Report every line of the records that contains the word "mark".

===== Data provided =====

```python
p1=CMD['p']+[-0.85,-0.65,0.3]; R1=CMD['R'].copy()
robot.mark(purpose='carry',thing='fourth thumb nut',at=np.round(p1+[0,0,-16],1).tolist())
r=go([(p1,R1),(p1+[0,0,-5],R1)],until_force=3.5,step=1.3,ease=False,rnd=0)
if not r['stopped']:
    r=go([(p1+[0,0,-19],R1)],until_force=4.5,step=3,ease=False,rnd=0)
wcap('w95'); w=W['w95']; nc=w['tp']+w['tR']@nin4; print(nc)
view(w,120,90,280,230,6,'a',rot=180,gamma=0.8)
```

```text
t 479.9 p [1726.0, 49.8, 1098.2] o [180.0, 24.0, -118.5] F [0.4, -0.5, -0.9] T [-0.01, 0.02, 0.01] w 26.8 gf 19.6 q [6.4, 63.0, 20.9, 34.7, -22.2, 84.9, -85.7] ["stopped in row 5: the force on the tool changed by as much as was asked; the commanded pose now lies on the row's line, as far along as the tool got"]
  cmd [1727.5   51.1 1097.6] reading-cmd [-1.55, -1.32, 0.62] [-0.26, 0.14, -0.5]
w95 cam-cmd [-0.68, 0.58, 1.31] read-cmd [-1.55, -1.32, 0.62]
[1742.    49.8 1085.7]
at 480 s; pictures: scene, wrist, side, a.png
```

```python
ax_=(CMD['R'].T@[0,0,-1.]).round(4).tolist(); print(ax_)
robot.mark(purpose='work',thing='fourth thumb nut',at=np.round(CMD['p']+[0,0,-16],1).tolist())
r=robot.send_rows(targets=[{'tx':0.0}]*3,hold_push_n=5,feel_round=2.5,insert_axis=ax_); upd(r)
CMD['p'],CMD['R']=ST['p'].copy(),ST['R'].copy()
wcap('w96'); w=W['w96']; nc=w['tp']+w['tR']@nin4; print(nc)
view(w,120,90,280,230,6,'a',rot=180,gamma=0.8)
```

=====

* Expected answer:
robot.mark(purpose='carry',thing='fourth thumb nut',at=np.round(p1+[0,0,-16],1).tolist())
robot.mark(purpose='work',thing='fourth thumb nut',at=np.round(CMD['p']+[0,0,-16],1).tolist())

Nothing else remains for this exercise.